First of all this is no freebie. Every student will have paid state sales and income taxes up to that point a portion of which goes to the college he or she will be attending. Second, providing two free years of Jr. College is an investment in the future of the country. A person with a degree will earn more income in his lifetime than someone without one. That means he will pay more in income taxes during his working years. Those taxes will be going back to the very government that gave him that "free" education.
Also, as I have pointed out in this space numerous times, the key to a strong national economy is a strong, prosperous middle class. That "free" education is the best way to build and keep that sort of middle class. As I have also pointed out before, the strong economy we enjoyed in the 1950's and 1960's was a direct result of the G.I. Bill that allowed so many young men to get a college education. It worked then, and it can work now.

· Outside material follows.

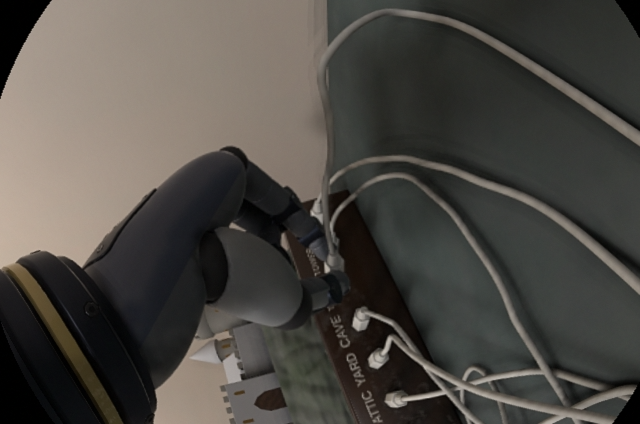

As for free college cheapening the degree well that's just not so. Everybody is given at least 12 years of free public education, and that doesn't cheapen the worth of a high school diploma. You can't just show up every day for 12 years and get one. You have to do the class work, and pass exams to get it. You have to earn it.
It would be the same way with two years of free college. The free part just gets you in the classroom. You have to do the work in that classroom to get a degree.
When I went to college I paid for it with government backed loans and grants. I still had to go to class, pass exams, and write papers. I wasn't given anything, and the degree I got at the end was worth just as much as if I had been able to pay for college on the front end.
When It comes to the idea of providing two years of college for free, there are plenty of good reasons to do it, and only bogus ones not to.
But, as I wrote above, there's no way this current Congress will ever pass such a bill. And that's to our shame.